Genes that express in precisely timed patterns, known as oscillatory genes, play an essential role in development functions like cell division, circadian rhythms, and limb formation. But without a time-lapse view of genetic expression, these genes have gone largely undiscovered.
An algorithm developed by scientists at the Morgridge Institute for Research and the University of Wisconsin-Madison is giving scientists a new way to identify the dynamics of oscillatory genes, and perhaps defining the roles of these early-development forces for the first time.
A paper published in this week’s online edition of Nature Methods describes this new statistical approach, called “Oscope,” which helps identify oscillating genes in single-cell RNA-sequencing experiments. The key to Oscope is examining cells from an unsynchronized population, where the cells are in different developmental states.
Studying oscillatory genes using traditional RNA-seq technology requires investigators to “pick” only one known oscillatory system and perform synchronization toward this system. This step masks the oscillatory signals of any other systems.
“We study unsynchronized single cell data here so none of the oscillatory systems are disturbed,” says Ning Leng, a computational biologist with the Morgridge Institute and co-author of the paper, in a release. “This enables us to discover the unknown oscillatory signals.”
Oscope identifies independent groups of cyclic genes and captures one “base cycle” of each group, offering a practical way to profile distinct groups of genes that play a cyclical role. This technology could open new research roads into genes that are at the heart of basic development.
Oscope was born out of an interdisciplinary collaboration. To solve the problem required combining the statistical expertise of Professor Christina Kendziorski’s group from the Department of Biostatistics and Medical Informatics at UW-Madison with the cell biology strengths of stem cell research pioneer James Thomson’s group at the Morgridge Institute for Research. Leng worked on the project as a graduate student in Kendziorski’s group, and joined the Thomson lab upon graduation this fall.
Leng co-authored the paper with Li-Fang Chu, a Morgridge postdoctoral research associate. Both scientists are part of Thomson’s Morgridge Regenerative Biology team. Leng began the project in 2013 as a graduate student in Kendziorski’s group.
The Oscope software package is offered free to scientists at: https://www.biostat.wisc.edu/~kendzior/OSCOPE.
“We view this as the first step to understanding oscillatory genes and their relationship to developmental processes,” says Chu. “What’s most interesting is, how are the genetic regulatory networks governing oscillatory gene expression? How are these signals coordinated in a timely fashion to execute a developmental task?”

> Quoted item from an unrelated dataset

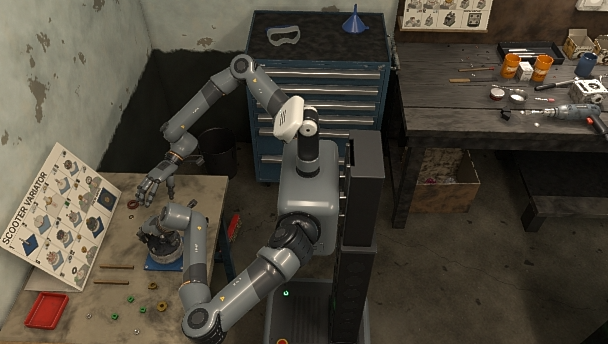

The goal of the Thomson lab will be to establish a robust system for the detection of timing-related genes that are important to developmental process, Chu says.
The most well understood oscillatory genes are those related to the circadian clock, which is based on sunlight and tightly regulates metabolism and cell proliferation over a 24-hour period.

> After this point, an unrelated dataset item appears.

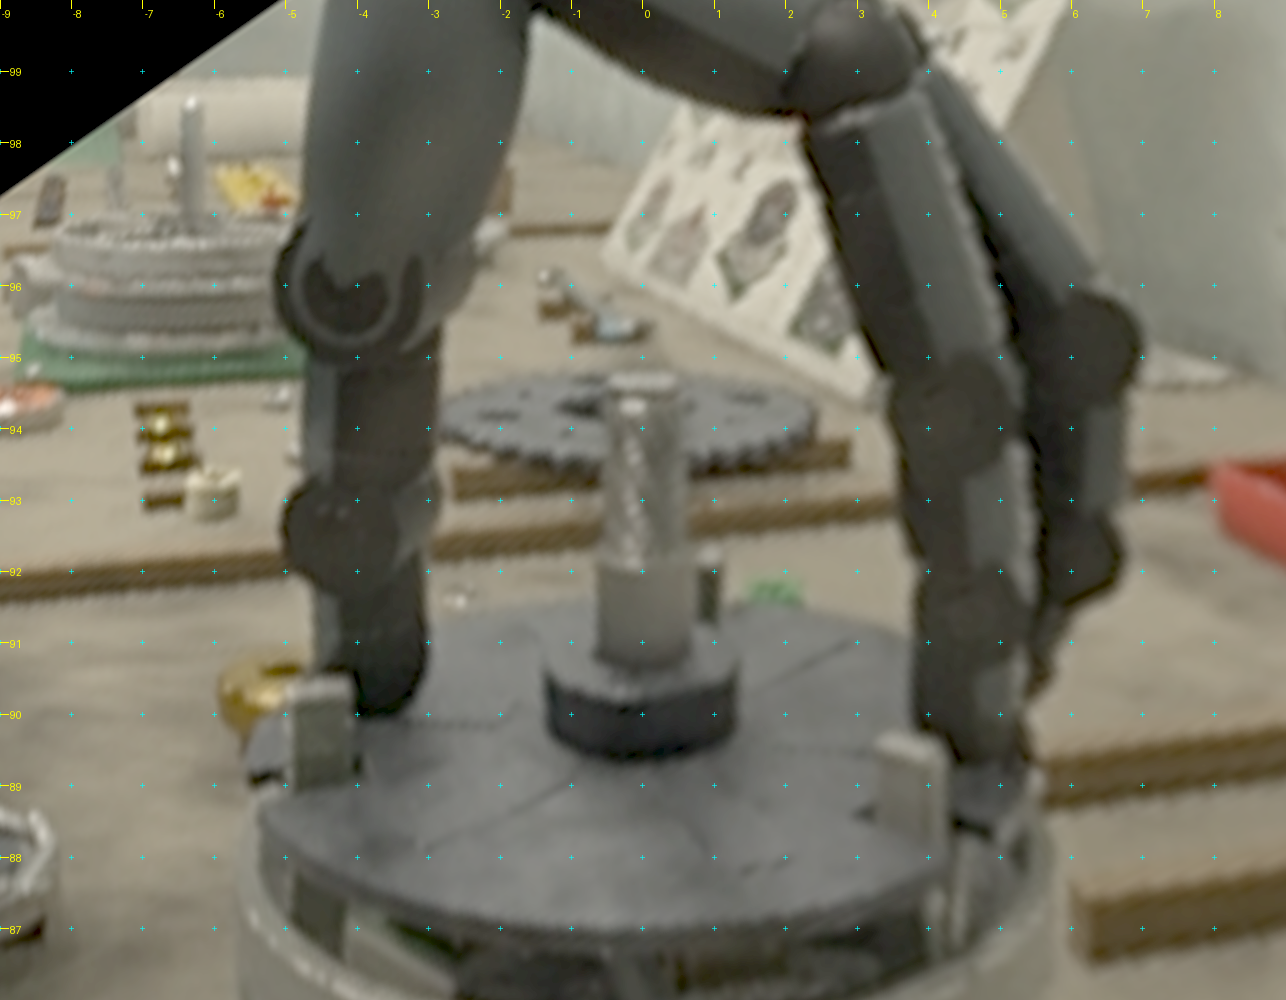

There are disease implications as well, says Chu, the most notable being cancer, where the normal timing of cell division is hijacked as cells proliferate out of control. The Oscope technique may identify other connections between genetic cycles and disease.

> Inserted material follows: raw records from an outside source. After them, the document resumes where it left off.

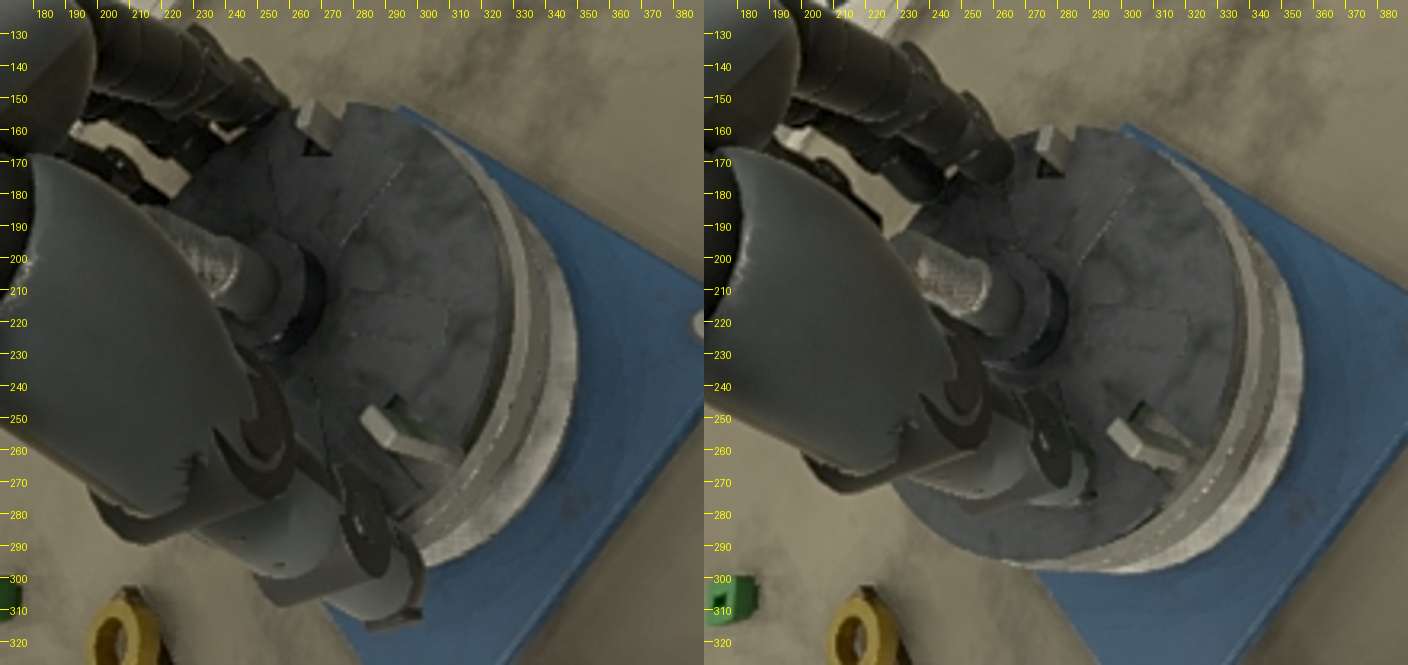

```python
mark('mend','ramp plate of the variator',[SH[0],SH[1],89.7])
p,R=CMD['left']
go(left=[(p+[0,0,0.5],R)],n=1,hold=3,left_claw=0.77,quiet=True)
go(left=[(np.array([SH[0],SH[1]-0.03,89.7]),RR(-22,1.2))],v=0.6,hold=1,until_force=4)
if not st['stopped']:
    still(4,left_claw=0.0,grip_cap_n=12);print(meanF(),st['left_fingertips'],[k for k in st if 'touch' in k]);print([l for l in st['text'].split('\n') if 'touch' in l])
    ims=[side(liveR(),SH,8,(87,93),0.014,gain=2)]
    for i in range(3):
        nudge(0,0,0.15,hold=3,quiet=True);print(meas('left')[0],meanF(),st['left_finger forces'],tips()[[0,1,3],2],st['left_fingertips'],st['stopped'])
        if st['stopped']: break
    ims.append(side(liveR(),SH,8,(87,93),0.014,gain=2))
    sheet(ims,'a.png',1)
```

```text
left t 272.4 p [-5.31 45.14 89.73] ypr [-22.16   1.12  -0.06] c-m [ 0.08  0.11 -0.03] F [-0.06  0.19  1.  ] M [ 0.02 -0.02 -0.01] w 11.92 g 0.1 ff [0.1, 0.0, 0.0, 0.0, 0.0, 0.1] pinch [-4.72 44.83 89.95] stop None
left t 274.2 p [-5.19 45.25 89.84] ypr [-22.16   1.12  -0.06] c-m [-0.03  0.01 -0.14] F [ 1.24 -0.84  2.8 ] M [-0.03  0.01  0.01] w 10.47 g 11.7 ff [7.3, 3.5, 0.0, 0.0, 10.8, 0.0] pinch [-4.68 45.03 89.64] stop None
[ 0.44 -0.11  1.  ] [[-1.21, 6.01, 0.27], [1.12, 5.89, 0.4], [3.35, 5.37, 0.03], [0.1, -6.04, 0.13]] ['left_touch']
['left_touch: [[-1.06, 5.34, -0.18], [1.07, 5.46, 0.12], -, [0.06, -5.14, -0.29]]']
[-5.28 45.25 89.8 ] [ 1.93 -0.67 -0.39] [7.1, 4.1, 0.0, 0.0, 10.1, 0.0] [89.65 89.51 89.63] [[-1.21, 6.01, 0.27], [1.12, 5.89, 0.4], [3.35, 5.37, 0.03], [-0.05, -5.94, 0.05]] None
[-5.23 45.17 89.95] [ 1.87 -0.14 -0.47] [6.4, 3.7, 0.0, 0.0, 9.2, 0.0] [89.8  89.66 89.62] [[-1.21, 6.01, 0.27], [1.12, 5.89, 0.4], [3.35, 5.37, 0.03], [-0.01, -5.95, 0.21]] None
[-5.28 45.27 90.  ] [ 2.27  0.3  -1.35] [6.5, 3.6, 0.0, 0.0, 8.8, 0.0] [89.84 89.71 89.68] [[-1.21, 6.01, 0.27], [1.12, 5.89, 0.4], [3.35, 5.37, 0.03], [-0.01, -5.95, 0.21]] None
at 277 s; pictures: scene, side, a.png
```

Single-cell RNA sequencing is an extremely powerful tool for getting snapshots of gene expression, but is less able to trace a cell over time. Oscope uses the high-resolution snapshot data to identify different gene groups that are potentially changing over time.
“We need a combination of an average signal across many cells for the big picture, and we also need single-cell resolution techniques to compare the two and figure out which signal may represent true biological variables,” Chu says. “The data analysis is very challenging and requires novel algorithms, such as Oscope, to perform these complex tasks.”